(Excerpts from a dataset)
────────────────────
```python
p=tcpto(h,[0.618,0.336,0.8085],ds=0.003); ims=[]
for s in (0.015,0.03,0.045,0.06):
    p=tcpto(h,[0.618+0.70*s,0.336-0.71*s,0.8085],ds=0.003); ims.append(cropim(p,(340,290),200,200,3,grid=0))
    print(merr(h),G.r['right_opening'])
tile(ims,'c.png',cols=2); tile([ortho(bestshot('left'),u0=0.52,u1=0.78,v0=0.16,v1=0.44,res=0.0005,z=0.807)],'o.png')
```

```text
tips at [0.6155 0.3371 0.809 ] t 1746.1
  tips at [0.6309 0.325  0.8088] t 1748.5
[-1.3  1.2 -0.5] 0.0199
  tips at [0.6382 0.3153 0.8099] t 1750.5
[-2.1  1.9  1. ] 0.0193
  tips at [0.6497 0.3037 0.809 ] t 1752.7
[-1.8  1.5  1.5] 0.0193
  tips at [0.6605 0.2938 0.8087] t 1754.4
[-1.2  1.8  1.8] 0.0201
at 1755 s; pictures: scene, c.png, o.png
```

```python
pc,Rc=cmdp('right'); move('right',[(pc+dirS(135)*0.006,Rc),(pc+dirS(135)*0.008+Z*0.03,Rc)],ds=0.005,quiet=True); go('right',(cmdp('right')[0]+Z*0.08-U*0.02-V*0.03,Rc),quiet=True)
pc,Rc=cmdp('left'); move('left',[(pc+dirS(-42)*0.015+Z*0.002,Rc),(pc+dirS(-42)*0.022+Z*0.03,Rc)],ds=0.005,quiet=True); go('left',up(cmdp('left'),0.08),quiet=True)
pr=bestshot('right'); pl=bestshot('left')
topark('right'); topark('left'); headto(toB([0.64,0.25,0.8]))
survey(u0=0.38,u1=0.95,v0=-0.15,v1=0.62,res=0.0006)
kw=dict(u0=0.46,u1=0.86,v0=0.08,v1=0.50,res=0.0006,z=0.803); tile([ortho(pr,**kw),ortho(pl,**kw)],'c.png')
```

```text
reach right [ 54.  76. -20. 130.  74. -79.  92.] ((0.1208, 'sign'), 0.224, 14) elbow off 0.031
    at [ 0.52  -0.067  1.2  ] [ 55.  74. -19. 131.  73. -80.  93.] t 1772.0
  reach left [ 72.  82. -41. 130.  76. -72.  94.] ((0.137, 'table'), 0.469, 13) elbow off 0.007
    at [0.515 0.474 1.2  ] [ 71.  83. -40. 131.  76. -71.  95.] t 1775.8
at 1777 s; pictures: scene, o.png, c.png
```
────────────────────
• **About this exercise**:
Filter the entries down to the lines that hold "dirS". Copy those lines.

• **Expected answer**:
pc,Rc=cmdp('right'); move('right',[(pc+dirS(135)*0.006,Rc),(pc+dirS(135)*0.008+Z*0.03,Rc)],ds=0.005,quiet=True); go('right',(cmdp('right')[0]+Z*0.08-U*0.02-V*0.03,Rc),quiet=True)
pc,Rc=cmdp('left'); move('left',[(pc+dirS(-42)*0.015+Z*0.002,Rc),(pc+dirS(-42)*0.022+Z*0.03,Rc)],ds=0.005,quiet=True); go('left',up(cmdp('left'),0.08),quiet=True)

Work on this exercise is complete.